We are aware that the report Copyright and generative artificial intelligence will evolve, but provide you today with our most important five feedback points.
- We greatly welcome the clarity on the over-interpretation of Article 4 of the CDSM Directive, and that TDM does not cover generative AI development. We like to see the same criticism being levelled at Article 3 of the CDSM Directive, as it is similarly abused by commercial AI developers, e.g. through private partnerships with scientific institutions.
- Authors must be granted the right to exercise their exclusive rights, not through a regime of post-facto reservation of rights (“opt-out”), forcing authors into technical formalities, but exclusively through the voluntary granting of usage agreements for GenAI uses and with substantial We therefore reject any additional (Gen)AI exception in full as well as any mandatory licenses including mandatory collective licensing, but agree to voluntary licensing with proportional remuneration.
- We strongly reject the expanding of Art 4(3) of the CDSM Directive onto GenAI use, or any addition of a new ‘AI exemption’. The majority of writers, journalists and translators remain strictly opposed to the use of their work and works for the development of generative technology in general. They do not want to support a system developed to replace them and harm freedom of speech and expression.
- We expressly thank you for identifying the need for title-specific transparency as the basis for enforcing our rights. We also appreciate the reference to the transparency of AI products. However, we are critical of introducing a register that only grants protection upon completion of the sign-up process.

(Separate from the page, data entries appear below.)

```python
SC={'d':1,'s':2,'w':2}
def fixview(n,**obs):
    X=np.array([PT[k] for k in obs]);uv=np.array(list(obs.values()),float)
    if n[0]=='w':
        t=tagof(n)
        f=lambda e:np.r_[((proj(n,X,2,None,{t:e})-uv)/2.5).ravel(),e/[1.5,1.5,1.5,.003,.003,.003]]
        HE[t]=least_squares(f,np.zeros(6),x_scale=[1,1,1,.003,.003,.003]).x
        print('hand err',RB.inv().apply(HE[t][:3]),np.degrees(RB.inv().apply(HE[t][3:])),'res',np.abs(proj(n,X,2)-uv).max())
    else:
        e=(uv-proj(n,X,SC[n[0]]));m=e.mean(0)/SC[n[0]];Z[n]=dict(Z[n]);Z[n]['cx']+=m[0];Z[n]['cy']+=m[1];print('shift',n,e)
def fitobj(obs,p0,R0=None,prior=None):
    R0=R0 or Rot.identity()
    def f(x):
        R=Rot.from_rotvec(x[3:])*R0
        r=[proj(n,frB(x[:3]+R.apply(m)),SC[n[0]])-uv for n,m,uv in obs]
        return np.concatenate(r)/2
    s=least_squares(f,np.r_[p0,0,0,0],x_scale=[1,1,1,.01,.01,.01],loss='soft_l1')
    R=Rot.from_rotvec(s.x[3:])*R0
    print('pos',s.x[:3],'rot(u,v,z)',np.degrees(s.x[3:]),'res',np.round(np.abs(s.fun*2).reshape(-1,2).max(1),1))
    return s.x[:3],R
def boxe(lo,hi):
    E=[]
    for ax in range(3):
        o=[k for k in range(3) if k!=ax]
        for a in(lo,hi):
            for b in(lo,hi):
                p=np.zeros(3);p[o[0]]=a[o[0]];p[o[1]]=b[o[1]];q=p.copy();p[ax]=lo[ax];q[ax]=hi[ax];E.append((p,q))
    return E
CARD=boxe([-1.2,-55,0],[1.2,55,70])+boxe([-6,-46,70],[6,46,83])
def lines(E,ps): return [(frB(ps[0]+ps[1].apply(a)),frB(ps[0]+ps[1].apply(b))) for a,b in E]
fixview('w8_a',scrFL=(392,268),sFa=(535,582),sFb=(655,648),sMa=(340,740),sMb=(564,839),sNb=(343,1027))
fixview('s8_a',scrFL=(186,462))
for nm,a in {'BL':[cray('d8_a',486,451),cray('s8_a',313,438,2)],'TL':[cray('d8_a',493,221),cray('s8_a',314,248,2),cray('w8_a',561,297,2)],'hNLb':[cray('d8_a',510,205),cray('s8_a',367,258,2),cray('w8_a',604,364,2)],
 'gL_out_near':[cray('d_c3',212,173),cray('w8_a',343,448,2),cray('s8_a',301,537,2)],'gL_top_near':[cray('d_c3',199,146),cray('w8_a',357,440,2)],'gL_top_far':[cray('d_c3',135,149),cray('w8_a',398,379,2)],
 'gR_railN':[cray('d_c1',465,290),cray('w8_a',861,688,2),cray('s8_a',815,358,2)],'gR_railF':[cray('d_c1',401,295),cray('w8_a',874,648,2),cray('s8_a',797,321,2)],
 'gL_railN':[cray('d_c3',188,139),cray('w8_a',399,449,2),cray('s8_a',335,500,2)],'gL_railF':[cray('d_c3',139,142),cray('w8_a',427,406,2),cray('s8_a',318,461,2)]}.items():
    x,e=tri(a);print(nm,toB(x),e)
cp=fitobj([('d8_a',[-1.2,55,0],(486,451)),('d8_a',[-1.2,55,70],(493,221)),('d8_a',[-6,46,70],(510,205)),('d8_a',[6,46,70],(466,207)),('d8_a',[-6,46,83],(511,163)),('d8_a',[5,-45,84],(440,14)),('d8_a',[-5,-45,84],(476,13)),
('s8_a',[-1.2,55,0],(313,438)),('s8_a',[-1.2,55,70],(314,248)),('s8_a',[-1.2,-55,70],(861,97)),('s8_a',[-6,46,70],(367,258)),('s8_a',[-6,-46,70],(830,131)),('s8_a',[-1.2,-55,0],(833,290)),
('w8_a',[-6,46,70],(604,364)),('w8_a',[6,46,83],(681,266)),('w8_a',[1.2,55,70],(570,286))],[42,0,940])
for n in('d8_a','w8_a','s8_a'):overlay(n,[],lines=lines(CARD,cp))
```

Administrative registration must not replace the basis of a legal protection.
- Not all forms and distribution methods of cultural works can adopt ONE standard – just as books cannot use robots.txt, photographers cannot use ISBN, watermarks do not work for performances or audio works. We have to build on a multi-approach.
The European Parliament and its most important statutory body, the JURI Committee, have a duty to defend authors’ rights in this time of upheaval and negotiation between the economic ambitions of tech giants and the principles of democratic societies with their rights to culture, media and freedom of speech. This power comes with responsibility: to protect rights, and to defend cultural plurality.
We are convinced that authors’ rights, personal rights and anti-discrimination laws have by no means lost their relevance – on the contrary, they are more important than ever.
European Council of Literary Translators’ Associations (CEATL)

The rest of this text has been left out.